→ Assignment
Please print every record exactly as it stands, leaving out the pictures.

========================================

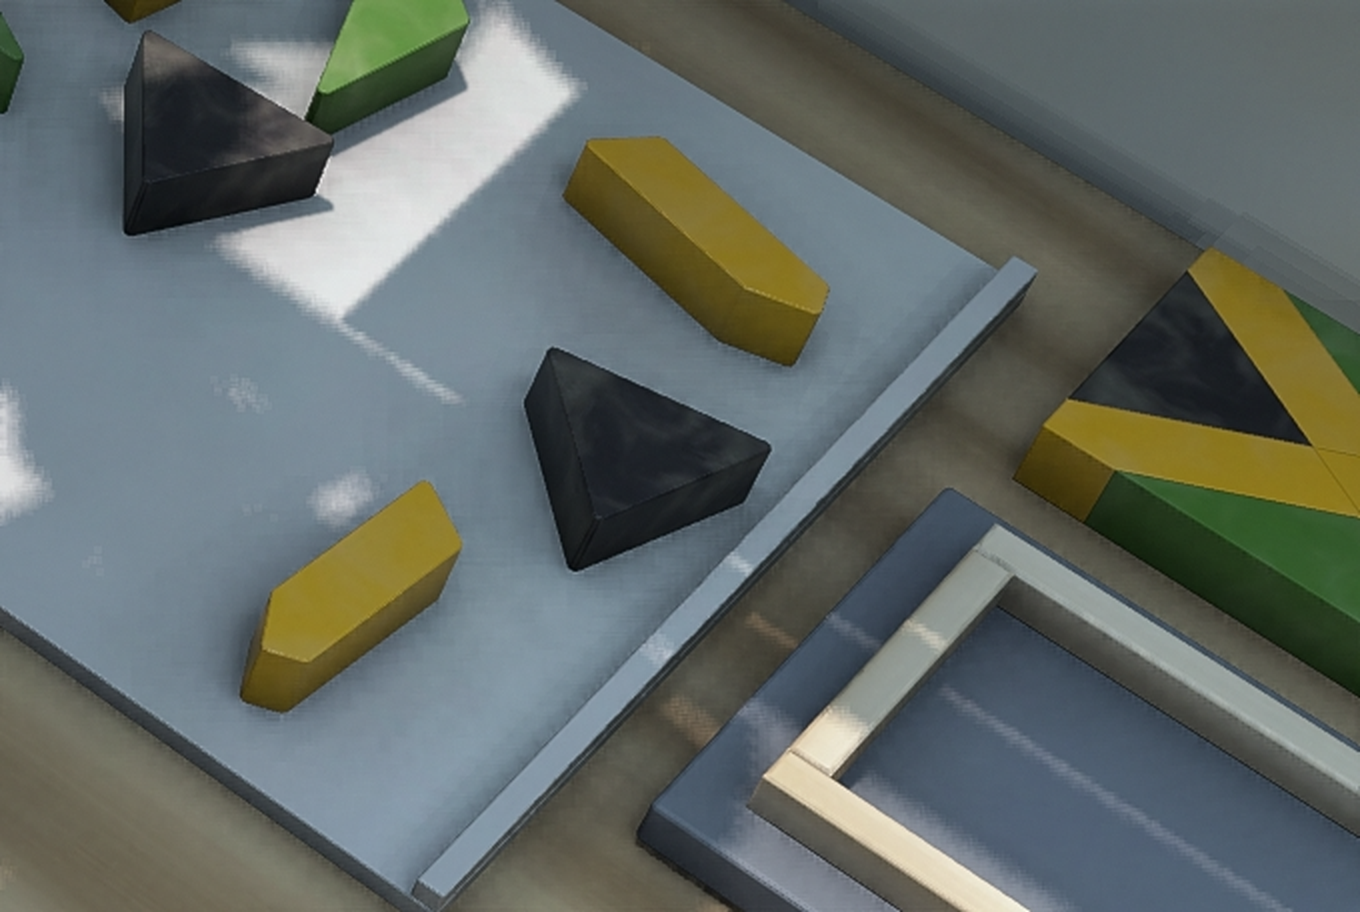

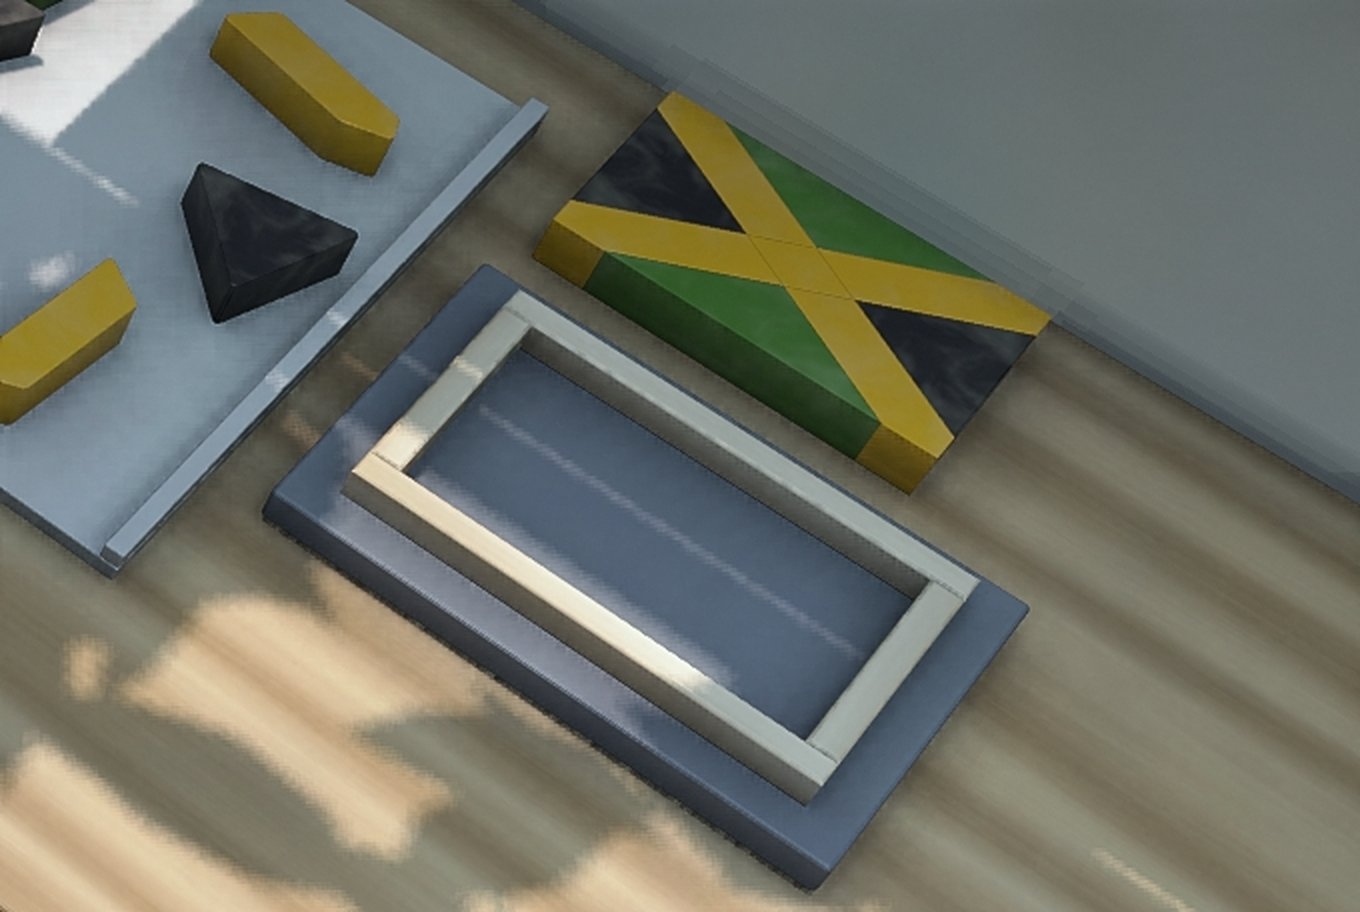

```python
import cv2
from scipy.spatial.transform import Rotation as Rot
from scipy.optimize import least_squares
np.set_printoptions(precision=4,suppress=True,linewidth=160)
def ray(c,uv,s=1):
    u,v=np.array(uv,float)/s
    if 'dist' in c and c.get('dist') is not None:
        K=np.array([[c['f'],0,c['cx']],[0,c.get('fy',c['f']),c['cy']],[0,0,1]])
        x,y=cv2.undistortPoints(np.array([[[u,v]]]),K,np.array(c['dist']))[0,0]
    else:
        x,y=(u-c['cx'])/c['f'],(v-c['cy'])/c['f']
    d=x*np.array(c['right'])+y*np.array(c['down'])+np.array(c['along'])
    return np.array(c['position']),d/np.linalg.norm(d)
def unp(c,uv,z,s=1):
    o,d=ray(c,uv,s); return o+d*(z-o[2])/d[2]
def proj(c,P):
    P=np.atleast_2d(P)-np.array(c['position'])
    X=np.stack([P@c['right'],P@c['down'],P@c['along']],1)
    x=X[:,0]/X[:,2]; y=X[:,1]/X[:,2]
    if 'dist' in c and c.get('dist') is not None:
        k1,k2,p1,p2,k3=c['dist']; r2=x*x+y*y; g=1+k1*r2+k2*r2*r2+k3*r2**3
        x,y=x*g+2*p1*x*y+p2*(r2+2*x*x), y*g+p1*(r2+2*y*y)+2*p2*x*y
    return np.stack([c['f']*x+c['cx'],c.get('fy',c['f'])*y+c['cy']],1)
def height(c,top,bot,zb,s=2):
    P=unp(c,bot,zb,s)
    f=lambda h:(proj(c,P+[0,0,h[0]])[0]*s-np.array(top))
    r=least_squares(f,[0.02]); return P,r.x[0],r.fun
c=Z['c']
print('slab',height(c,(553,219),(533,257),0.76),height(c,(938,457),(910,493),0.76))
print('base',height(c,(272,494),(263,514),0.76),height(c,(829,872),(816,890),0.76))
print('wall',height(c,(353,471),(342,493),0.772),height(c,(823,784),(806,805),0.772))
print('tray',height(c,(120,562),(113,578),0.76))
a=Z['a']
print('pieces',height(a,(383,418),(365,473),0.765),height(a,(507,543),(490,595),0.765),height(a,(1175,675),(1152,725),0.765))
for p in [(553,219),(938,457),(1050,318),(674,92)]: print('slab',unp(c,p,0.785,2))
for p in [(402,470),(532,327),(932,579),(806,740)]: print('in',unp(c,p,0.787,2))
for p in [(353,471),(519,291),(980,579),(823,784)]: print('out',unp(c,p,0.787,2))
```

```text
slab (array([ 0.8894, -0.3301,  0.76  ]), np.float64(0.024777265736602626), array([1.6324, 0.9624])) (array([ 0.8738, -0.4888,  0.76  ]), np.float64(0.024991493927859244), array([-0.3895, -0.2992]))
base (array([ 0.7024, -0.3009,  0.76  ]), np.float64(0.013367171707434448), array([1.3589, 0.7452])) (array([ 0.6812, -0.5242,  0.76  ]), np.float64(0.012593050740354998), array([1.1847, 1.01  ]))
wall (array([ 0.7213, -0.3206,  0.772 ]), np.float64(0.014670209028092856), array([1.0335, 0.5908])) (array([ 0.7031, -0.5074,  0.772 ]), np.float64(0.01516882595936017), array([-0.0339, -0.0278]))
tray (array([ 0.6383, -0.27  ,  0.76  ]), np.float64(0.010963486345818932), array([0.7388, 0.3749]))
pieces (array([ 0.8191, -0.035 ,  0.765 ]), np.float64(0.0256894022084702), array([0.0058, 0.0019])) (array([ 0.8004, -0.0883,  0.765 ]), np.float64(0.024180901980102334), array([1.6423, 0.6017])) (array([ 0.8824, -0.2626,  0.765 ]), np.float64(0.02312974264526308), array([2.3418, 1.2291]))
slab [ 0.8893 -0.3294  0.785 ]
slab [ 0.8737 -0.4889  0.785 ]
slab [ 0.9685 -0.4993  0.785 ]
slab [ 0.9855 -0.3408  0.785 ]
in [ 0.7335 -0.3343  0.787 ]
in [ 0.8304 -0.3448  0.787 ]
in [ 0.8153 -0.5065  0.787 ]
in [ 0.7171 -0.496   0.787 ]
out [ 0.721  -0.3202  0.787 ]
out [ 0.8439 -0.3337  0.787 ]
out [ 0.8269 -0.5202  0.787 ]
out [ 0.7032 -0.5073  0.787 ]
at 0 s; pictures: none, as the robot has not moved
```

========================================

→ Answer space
```python
import cv2
from scipy.spatial.transform import Rotation as Rot
from scipy.optimize import least_squares
np.set_printoptions(precision=4,suppress=True,linewidth=160)
def ray(c,uv,s=1):
    u,v=np.array(uv,float)/s
    if 'dist' in c and c.get('dist') is not None:
        K=np.array([[c['f'],0,c['cx']],[0,c.get('fy',c['f']),c['cy']],[0,0,1]])
        x,y=cv2.undistortPoints(np.array([[[u,v]]]),K,np.array(c['dist']))[0,0]
    else:
        x,y=(u-c['cx'])/c['f'],(v-c['cy'])/c['f']
    d=x*np.array(c['right'])+y*np.array(c['down'])+np.array(c['along'])
    return np.array(c['position']),d/np.linalg.norm(d)
def unp(c,uv,z,s=1):
    o,d=ray(c,uv,s); return o+d*(z-o[2])/d[2]
def proj(c,P):
    P=np.atleast_2d(P)-np.array(c['position'])
    X=np.stack([P@c['right'],P@c['down'],P@c['along']],1)
    x=X[:,0]/X[:,2]; y=X[:,1]/X[:,2]
    if 'dist' in c and c.get('dist') is not None:
        k1,k2,p1,p2,k3=c['dist']; r2=x*x+y*y; g=1+k1*r2+k2*r2*r2+k3*r2**3
        x,y=x*g+2*p1*x*y+p2*(r2+2*x*x), y*g+p1*(r2+2*y*y)+2*p2*x*y
    return np.stack([c['f']*x+c['cx'],c.get('fy',c['f'])*y+c['cy']],1)
def height(c,top,bot,zb,s=2):
    P=unp(c,bot,zb,s)
    f=lambda h:(proj(c,P+[0,0,h[0]])[0]*s-np.array(top))
    r=least_squares(f,[0.02]); return P,r.x[0],r.fun
c=Z['c']
print('slab',height(c,(553,219),(533,257),0.76),height(c,(938,457),(910,493),0.76))
print('base',height(c,(272,494),(263,514),0.76),height(c,(829,872),(816,890),0.76))
print('wall',height(c,(353,471),(342,493),0.772),height(c,(823,784),(806,805),0.772))
print('tray',height(c,(120,562),(113,578),0.76))
a=Z['a']
print('pieces',height(a,(383,418),(365,473),0.765),height(a,(507,543),(490,595),0.765),height(a,(1175,675),(1152,725),0.765))
for p in [(553,219),(938,457),(1050,318),(674,92)]: print('slab',unp(c,p,0.785,2))
for p in [(402,470),(532,327),(932,579),(806,740)]: print('in',unp(c,p,0.787,2))
for p in [(353,471),(519,291),(980,579),(823,784)]: print('out',unp(c,p,0.787,2))
```

```text
slab (array([ 0.8894, -0.3301,  0.76  ]), np.float64(0.024777265736602626), array([1.6324, 0.9624])) (array([ 0.8738, -0.4888,  0.76  ]), np.float64(0.024991493927859244), array([-0.3895, -0.2992]))
base (array([ 0.7024, -0.3009,  0.76  ]), np.float64(0.013367171707434448), array([1.3589, 0.7452])) (array([ 0.6812, -0.5242,  0.76  ]), np.float64(0.012593050740354998), array([1.1847, 1.01  ]))
wall (array([ 0.7213, -0.3206,  0.772 ]), np.float64(0.014670209028092856), array([1.0335, 0.5908])) (array([ 0.7031, -0.5074,  0.772 ]), np.float64(0.01516882595936017), array([-0.0339, -0.0278]))
tray (array([ 0.6383, -0.27  ,  0.76  ]), np.float64(0.010963486345818932), array([0.7388, 0.3749]))
pieces (array([ 0.8191, -0.035 ,  0.765 ]), np.float64(0.0256894022084702), array([0.0058, 0.0019])) (array([ 0.8004, -0.0883,  0.765 ]), np.float64(0.024180901980102334), array([1.6423, 0.6017])) (array([ 0.8824, -0.2626,  0.765 ]), np.float64(0.02312974264526308), array([2.3418, 1.2291]))
slab [ 0.8893 -0.3294  0.785 ]
slab [ 0.8737 -0.4889  0.785 ]
slab [ 0.9685 -0.4993  0.785 ]
slab [ 0.9855 -0.3408  0.785 ]
in [ 0.7335 -0.3343  0.787 ]
in [ 0.8304 -0.3448  0.787 ]
in [ 0.8153 -0.5065  0.787 ]
in [ 0.7171 -0.496   0.787 ]
out [ 0.721  -0.3202  0.787 ]
out [ 0.8439 -0.3337  0.787 ]
out [ 0.8269 -0.5202  0.787 ]
out [ 0.7032 -0.5073  0.787 ]
at 0 s; pictures: none, as the robot has not moved
```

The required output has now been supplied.